Triggered anger and revenge directed toward a man who chopped off my hand is evidence of a belief in the fairness of retaliation, and therefore a belief in will.

Correctly, Sam infers that belief in willful behavior doesn't prove anything about the actual causes of the attack.

If I were a chemistry set construction, a machine, an isolated system in a skin bag, just protons grouped into atoms, atoms grouped into proteins, proteins grouped into cells, cells grouped into tissues, tissues grouped into bodily structures and organs, and organs/structures grouped into my body...

...then this might be a straight-forward situation, and Sam might be right, identifying chemistry and mechanical probabilistic causation instead of a soul's longing.

I don't have a soul in me. I am not a body. That's backwards from the way I intuit the nature of human reality.

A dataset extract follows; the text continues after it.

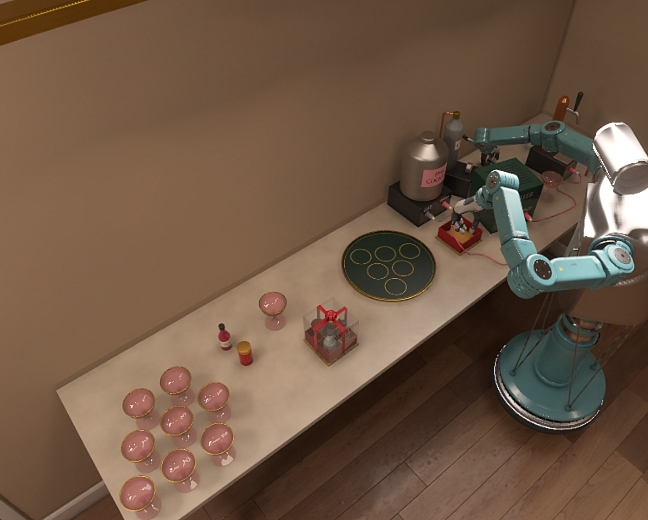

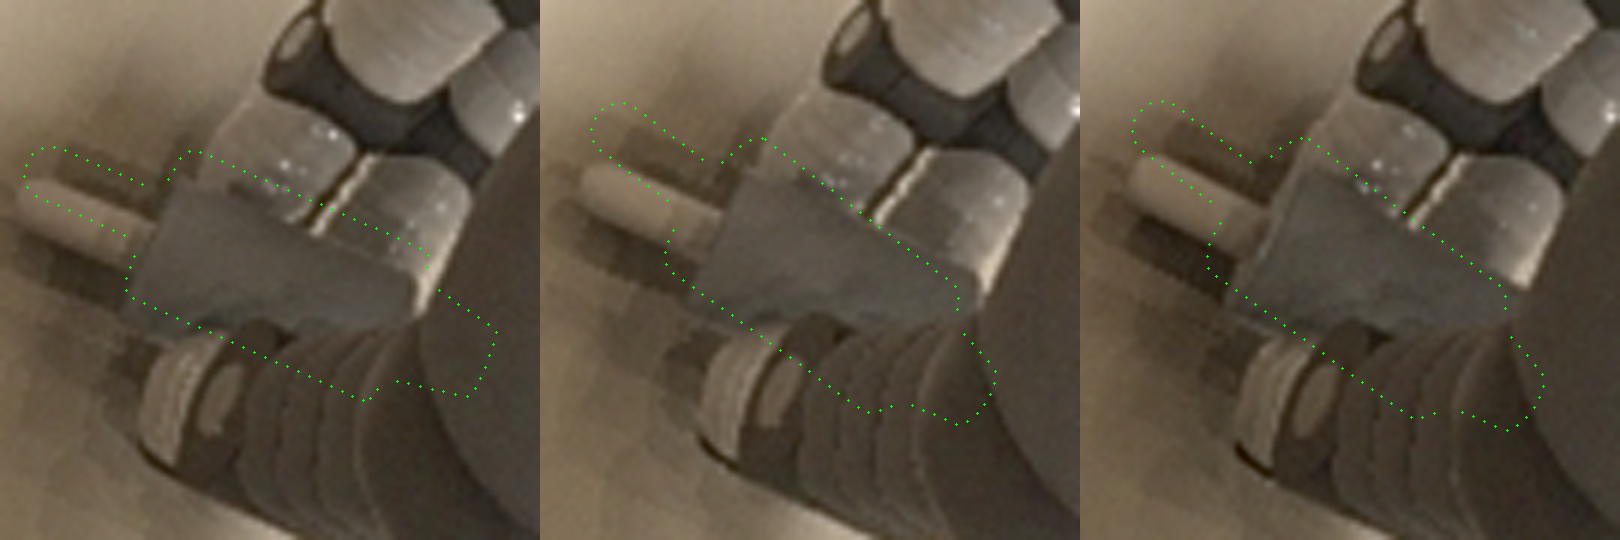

Rather, I am a soul. For a while, I'm using a body. Most of material stuff, like brains and body and stuff, is empty space. Even a diamond, is like 99.9999% space.

I don't know anything. I infer, imagine, intuit, and make what I hope are educated reasonable guesses.

So I will listen to Dennett and Sam and other such thinkers. I continue to guess that I've got something of a realistic map of reality. Even then, I judge that all words in any language may miss the mark of perfect absolute truth and I require myself to attempt to learn better, toward the beautiful, the good, and the true.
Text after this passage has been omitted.